Auch Haltepunkte „Hirschacker“ und „Nordstadt“ sind für Schwetzingen gesetzt

„Wir ziehen alle an einem Strang“, so Christian Wühl, Abteilungsleiter Planung beim VRN. „Alle betroffenen Beteiligten sind bemüht, die bestmöglichen Lösungen zu finden und dadurch die Auswirkungen auf den ursprünglichen Rahmenterminplan so gering wie möglich zu halten – das gilt für alle Streckenabschnitte der 2. Ausbaustufe der S-Bahn Rhein-Neckar“, so Wühl weiter. Heißt: Auch die beiden Haltepunkte „Hirschacker“ und „Nordstadt“ sind für Schwetzingen gesetzt. Der Haltepunkt „Hirschacker“ sei zu keinem Zeitpunkt in Frage gestellt gewesen, derzeit liefen die notwendigen naturschutzrechtlichen Prüfungen, um eine bauliche Umsetzung im Einklang mit dem Naturschutz sicherzustellen. Hierzu OB Dr. Pöltl: „Dass der Haltpunkt ‚Hirschacker’ kommen wird und muss, steht für die Stadt Schwetzingen außer Frage, hierzu gibt es seitens des Vorhabenträgers uns gegenüber auch keine gegenteiligen Verlautbarungen. Ein Wegfall des S-Bahn-Haltepunktes im Hirschacker wäre für die Stadt Schwetzingen auch nicht akzeptabel und hinnehmbar.“

Kosten

80 Prozent der Kosten werden von Bund und Land getragen. Den Kommunalanteil von 20 Prozent tragen der Rhein-Neckar-Kreis und die Stadt Schwetzingen zu jeweils 10 Prozent. Für den Bahnhof Schwetzingen sind dies derzeit 1.302.000 Euro, für den Haltepunkt „Hirschacker“ 850.000 Euro und für den Haltepunkt „Nordstadt“ 870.000 Euro (insgesamt ca. 3.022.000 Euro). In der mittelfristigen Finanzplanung der Stadt Schwetzingen sei die letzte Kostenrate für 2017 eingestellt, was dem noch aktuellen Zeitplan geschuldet sei.
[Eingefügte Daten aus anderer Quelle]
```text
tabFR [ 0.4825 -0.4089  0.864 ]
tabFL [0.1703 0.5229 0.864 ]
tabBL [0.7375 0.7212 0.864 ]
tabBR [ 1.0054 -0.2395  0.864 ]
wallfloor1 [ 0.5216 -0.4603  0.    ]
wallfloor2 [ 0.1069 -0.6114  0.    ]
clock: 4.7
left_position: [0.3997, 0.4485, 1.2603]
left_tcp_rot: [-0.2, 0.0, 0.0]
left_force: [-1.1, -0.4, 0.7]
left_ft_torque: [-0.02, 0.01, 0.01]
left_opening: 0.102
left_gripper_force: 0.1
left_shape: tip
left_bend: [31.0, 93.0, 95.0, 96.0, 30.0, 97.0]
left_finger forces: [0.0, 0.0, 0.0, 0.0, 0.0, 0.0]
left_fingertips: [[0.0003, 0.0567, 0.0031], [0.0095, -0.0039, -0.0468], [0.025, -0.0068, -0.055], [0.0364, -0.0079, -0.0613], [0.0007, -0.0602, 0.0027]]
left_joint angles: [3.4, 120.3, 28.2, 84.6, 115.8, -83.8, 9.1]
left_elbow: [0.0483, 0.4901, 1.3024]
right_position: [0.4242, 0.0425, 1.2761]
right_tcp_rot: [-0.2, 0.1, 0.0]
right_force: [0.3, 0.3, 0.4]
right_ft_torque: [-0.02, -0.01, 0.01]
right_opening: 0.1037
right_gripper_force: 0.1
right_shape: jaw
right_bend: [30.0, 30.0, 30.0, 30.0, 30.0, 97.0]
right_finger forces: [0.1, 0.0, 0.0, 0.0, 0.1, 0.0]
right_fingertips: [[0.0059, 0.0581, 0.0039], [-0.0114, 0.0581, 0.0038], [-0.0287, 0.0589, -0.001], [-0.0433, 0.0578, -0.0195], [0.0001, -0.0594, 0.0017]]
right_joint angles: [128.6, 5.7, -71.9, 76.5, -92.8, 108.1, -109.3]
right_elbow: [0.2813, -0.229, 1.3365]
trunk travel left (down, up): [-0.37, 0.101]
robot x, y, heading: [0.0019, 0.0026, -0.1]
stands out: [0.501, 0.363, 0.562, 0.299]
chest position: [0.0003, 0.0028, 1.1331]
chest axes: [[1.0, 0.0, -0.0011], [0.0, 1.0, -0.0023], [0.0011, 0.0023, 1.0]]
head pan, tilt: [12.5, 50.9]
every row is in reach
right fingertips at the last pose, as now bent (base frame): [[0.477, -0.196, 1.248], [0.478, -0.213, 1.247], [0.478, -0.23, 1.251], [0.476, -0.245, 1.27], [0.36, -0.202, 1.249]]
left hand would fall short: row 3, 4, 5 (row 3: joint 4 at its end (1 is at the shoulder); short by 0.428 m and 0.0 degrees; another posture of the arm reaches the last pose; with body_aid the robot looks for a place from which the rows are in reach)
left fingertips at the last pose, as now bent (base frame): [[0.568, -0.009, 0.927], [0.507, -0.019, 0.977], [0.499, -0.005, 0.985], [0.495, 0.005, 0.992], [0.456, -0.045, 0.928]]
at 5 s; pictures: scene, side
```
Keine Umbenennung von „Bahnhof“ in „Hauptbahnhof“

“Ein Fehler hatte sich in die Offenlage eingeschlichen. Die Prüfung einer etwaigen Umbenennung des Schwetzinger Bahnhofs in Hauptbahnhof kann aus rechtlichen und sicherheitstechnischen Gründen nicht erfolgen. Dies ist nur dort möglich, wo bereits mehrere Bahnhöfe bestehen. An die jeweiligen Stationsbezeichnungen sind sicherheitsrelevante Abläufe gekoppelt. Mit einer Umbenennung wären auch diese sehr umfangreich in allen Notfall- und Alarmierungsplänen zu ändern. Es wird somit bei der bisher gewohnten Bezeichnung ‘Bahnhof Schwetzingen’ bleiben”, so die Stadt und der VRN.